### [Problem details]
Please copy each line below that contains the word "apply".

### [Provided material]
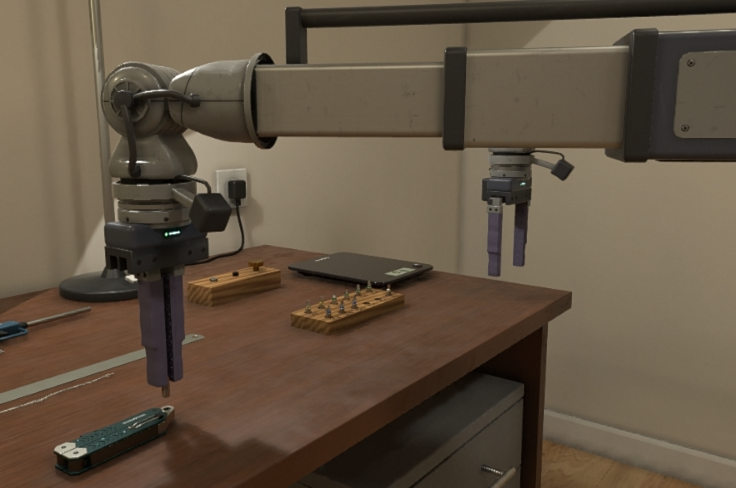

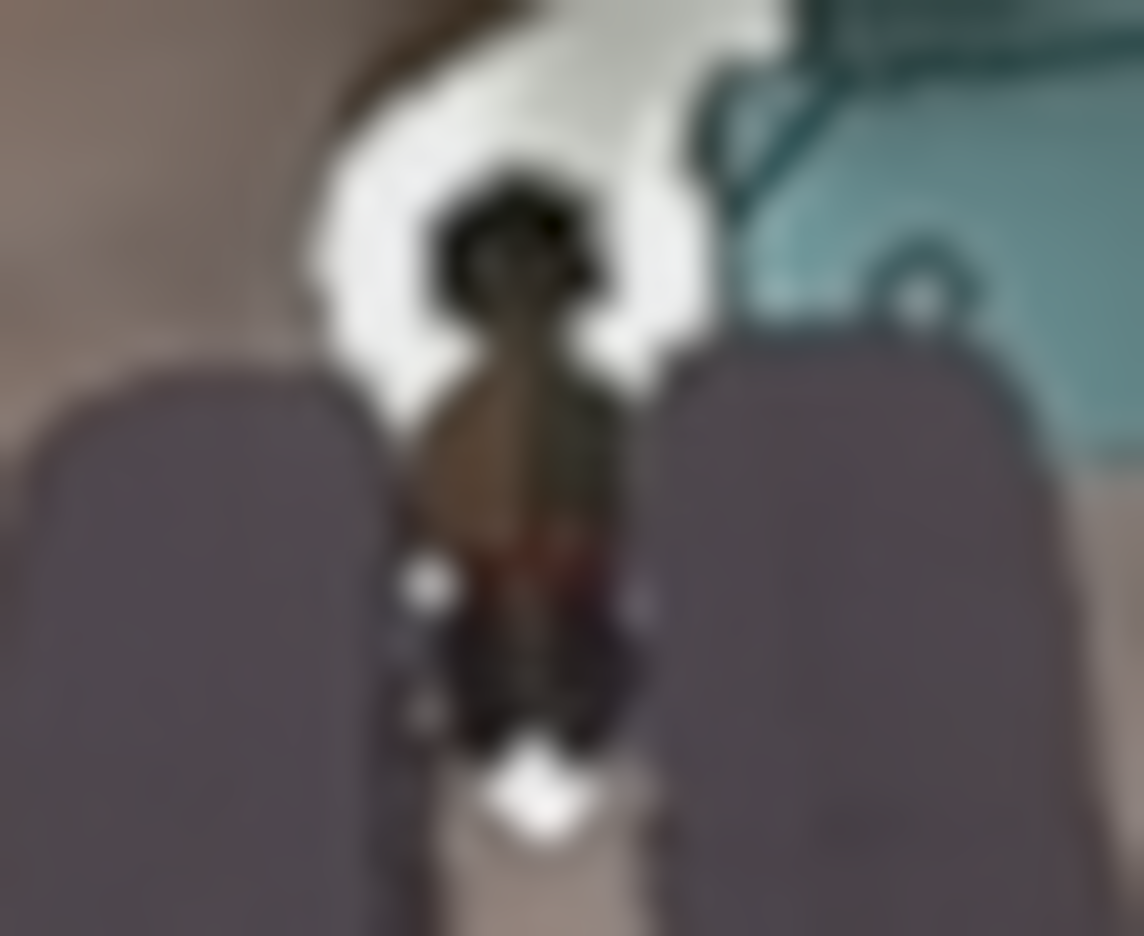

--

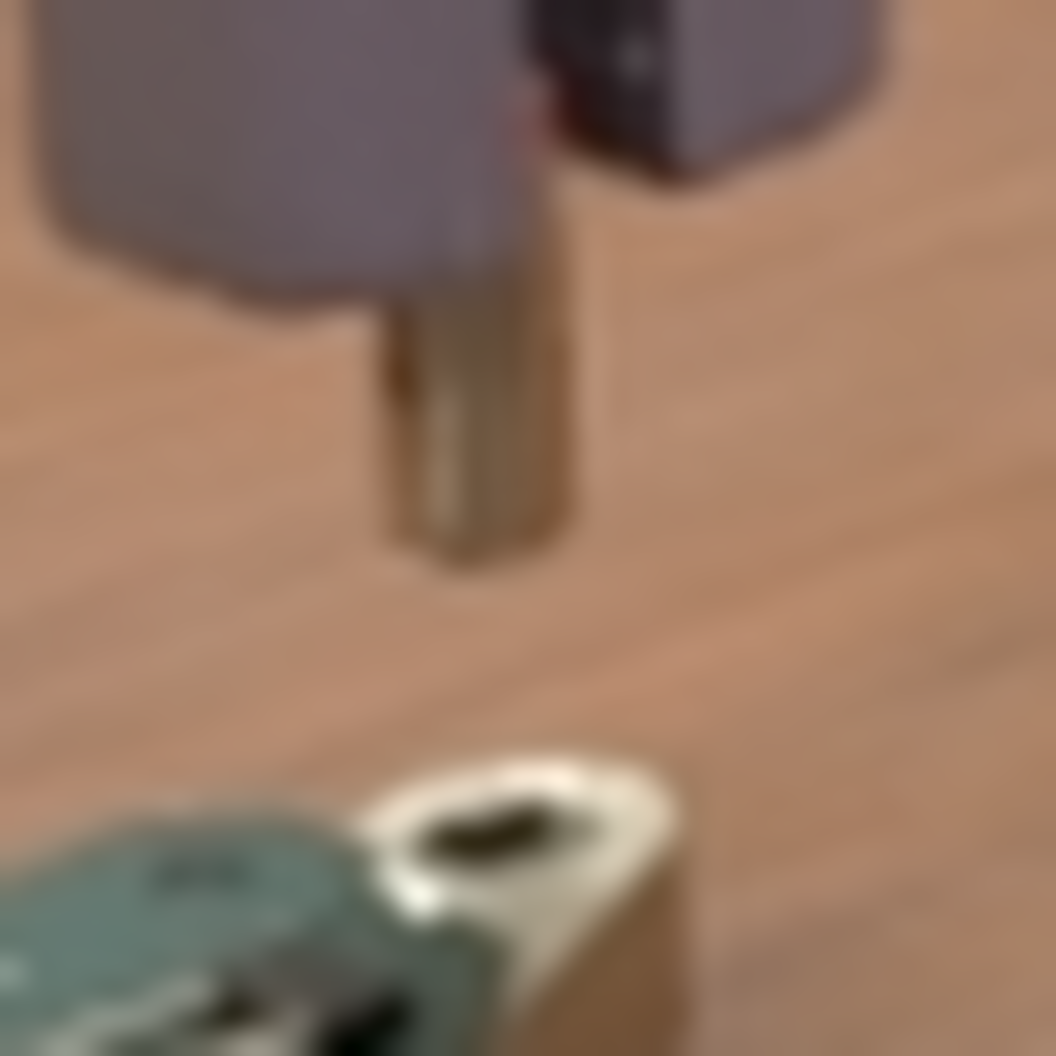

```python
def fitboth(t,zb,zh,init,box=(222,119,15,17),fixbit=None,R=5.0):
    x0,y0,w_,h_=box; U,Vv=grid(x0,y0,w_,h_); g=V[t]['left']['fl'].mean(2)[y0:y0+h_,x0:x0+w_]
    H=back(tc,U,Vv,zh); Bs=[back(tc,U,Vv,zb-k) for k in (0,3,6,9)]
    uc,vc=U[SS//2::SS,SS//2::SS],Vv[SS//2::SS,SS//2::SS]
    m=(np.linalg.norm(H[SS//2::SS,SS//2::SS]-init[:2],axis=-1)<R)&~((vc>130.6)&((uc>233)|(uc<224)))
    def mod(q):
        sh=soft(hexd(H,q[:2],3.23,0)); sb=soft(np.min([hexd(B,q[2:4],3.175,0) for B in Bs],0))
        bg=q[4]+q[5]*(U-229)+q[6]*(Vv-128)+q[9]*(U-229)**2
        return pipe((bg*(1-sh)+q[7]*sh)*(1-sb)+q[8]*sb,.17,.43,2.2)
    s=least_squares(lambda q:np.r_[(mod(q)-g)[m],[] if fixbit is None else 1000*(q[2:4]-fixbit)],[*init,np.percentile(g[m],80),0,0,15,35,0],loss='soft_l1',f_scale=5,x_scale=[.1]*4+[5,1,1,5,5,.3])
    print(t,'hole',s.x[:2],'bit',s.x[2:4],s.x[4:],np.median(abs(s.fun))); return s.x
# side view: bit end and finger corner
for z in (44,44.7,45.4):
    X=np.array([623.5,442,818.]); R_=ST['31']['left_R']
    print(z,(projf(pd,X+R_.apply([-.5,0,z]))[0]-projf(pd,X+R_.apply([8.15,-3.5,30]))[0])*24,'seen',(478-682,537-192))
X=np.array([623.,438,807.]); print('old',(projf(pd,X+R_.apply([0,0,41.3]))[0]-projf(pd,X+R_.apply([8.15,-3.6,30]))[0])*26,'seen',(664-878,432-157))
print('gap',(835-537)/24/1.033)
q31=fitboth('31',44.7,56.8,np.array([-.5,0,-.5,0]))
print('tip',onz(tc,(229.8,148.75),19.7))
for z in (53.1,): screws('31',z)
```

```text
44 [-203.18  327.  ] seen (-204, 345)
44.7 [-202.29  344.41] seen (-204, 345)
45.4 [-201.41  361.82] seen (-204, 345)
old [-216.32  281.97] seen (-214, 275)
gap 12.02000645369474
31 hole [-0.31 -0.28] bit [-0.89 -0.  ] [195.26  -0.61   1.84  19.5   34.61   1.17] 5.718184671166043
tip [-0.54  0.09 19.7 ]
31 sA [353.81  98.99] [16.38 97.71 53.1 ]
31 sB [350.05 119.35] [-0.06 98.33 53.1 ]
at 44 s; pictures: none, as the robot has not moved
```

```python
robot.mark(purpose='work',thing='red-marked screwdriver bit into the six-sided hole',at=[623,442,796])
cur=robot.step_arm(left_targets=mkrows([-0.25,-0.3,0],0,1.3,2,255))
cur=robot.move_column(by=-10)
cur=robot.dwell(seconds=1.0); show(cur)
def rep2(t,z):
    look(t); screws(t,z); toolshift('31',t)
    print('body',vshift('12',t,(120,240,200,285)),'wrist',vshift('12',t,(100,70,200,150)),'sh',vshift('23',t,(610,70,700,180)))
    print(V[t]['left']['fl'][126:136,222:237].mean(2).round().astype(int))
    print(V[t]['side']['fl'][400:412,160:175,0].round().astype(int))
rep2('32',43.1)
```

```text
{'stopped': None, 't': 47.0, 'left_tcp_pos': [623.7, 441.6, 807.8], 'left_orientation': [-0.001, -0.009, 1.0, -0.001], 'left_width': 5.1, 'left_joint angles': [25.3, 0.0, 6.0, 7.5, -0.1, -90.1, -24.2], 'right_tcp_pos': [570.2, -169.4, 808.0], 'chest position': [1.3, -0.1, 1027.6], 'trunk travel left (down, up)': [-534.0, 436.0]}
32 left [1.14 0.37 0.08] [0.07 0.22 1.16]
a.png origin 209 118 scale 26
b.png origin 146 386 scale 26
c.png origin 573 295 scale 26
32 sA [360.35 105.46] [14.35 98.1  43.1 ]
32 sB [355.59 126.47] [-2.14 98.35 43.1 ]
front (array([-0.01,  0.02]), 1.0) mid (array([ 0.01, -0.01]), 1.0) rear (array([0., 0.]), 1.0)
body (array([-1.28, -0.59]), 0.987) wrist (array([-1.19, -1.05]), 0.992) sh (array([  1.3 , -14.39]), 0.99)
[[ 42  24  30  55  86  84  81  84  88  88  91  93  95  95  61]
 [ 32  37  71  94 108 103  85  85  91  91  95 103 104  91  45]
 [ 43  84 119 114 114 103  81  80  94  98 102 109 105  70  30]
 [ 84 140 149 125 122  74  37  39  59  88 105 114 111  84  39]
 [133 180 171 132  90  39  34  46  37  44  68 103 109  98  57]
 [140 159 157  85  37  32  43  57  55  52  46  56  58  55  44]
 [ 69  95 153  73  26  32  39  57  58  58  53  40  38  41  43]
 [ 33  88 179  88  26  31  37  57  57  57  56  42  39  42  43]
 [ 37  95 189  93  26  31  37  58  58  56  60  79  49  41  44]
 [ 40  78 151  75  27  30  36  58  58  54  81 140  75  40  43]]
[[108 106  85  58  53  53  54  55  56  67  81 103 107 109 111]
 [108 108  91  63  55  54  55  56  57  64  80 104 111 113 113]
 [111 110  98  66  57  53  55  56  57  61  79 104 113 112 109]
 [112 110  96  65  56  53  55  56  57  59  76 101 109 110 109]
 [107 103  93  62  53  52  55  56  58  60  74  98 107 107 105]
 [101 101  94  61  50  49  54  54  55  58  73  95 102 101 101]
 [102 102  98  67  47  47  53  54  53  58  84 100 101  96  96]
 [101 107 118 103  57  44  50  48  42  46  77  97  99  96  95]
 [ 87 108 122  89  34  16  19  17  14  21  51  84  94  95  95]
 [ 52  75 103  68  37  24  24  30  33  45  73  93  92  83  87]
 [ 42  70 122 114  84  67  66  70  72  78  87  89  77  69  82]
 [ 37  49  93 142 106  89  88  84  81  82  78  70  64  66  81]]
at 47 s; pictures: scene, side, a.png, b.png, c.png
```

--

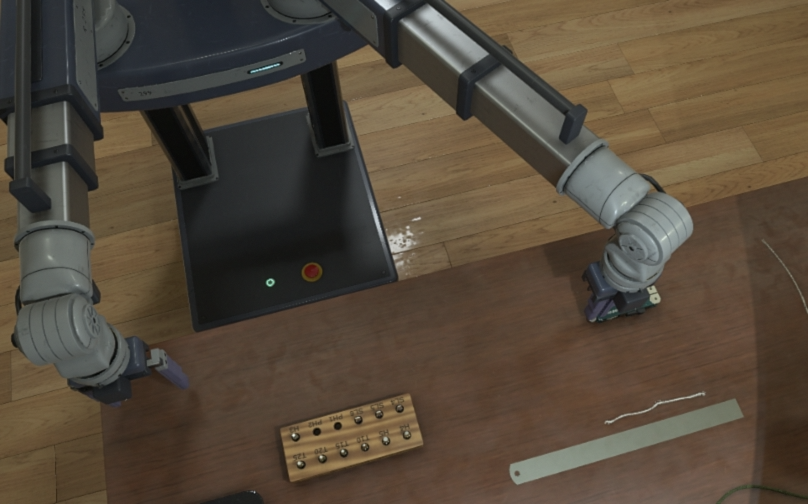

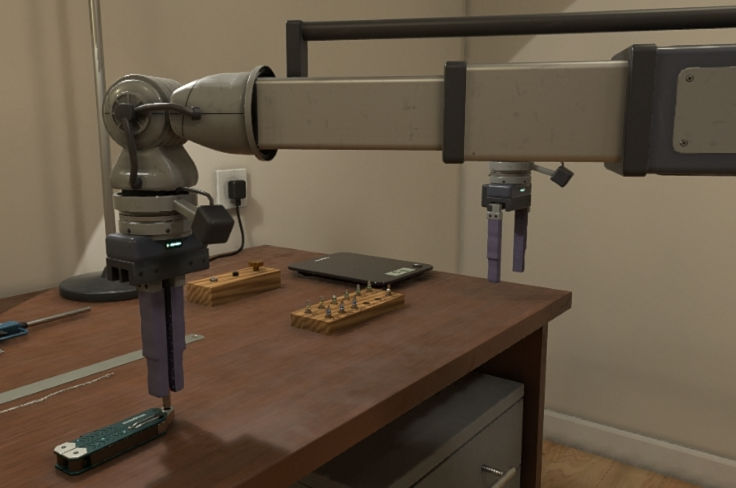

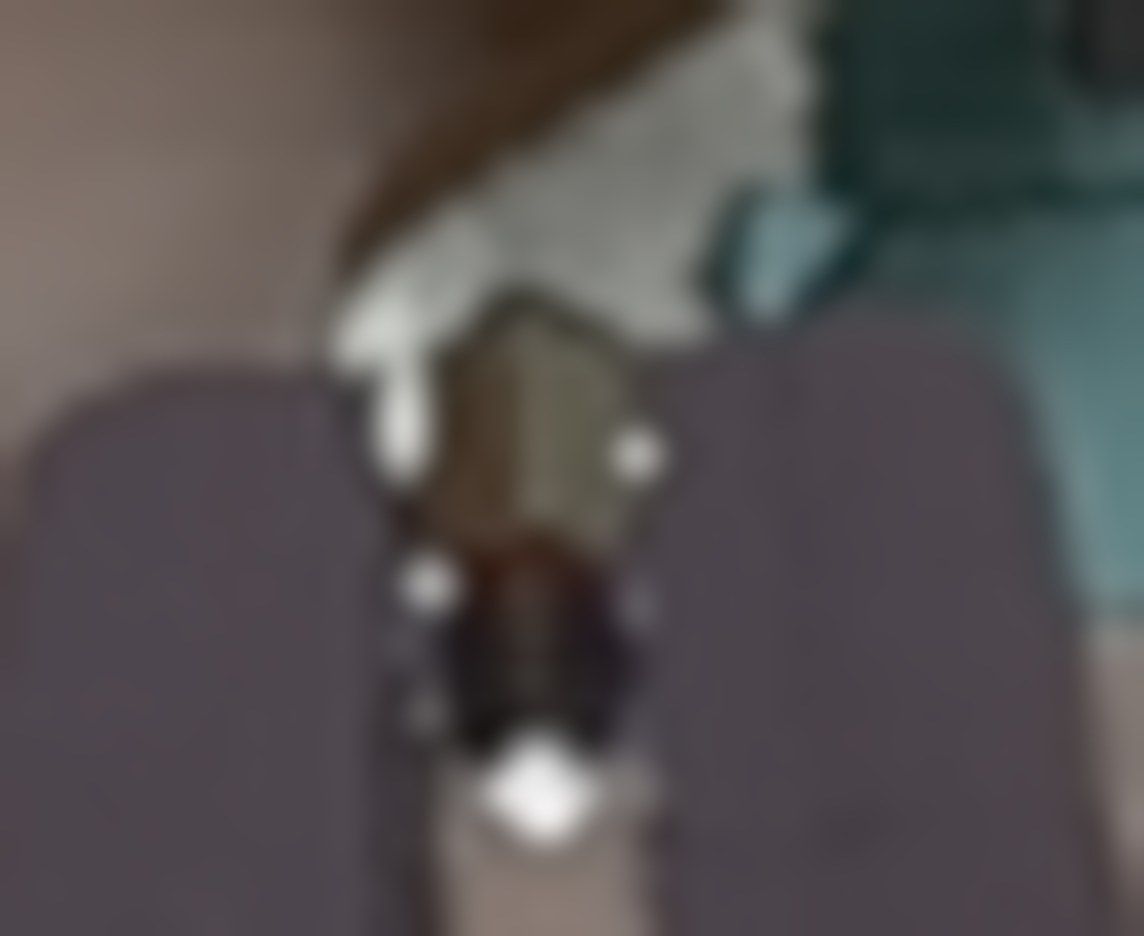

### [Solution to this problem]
    print(z,(projf(pd,X+R_.apply([-.5,0,z]))[0]-projf(pd,X+R_.apply([8.15,-3.5,30]))[0])*24,'seen',(478-682,537-192))
X=np.array([623.,438,807.]); print('old',(projf(pd,X+R_.apply([0,0,41.3]))[0]-projf(pd,X+R_.apply([8.15,-3.6,30]))[0])*26,'seen',(664-878,432-157))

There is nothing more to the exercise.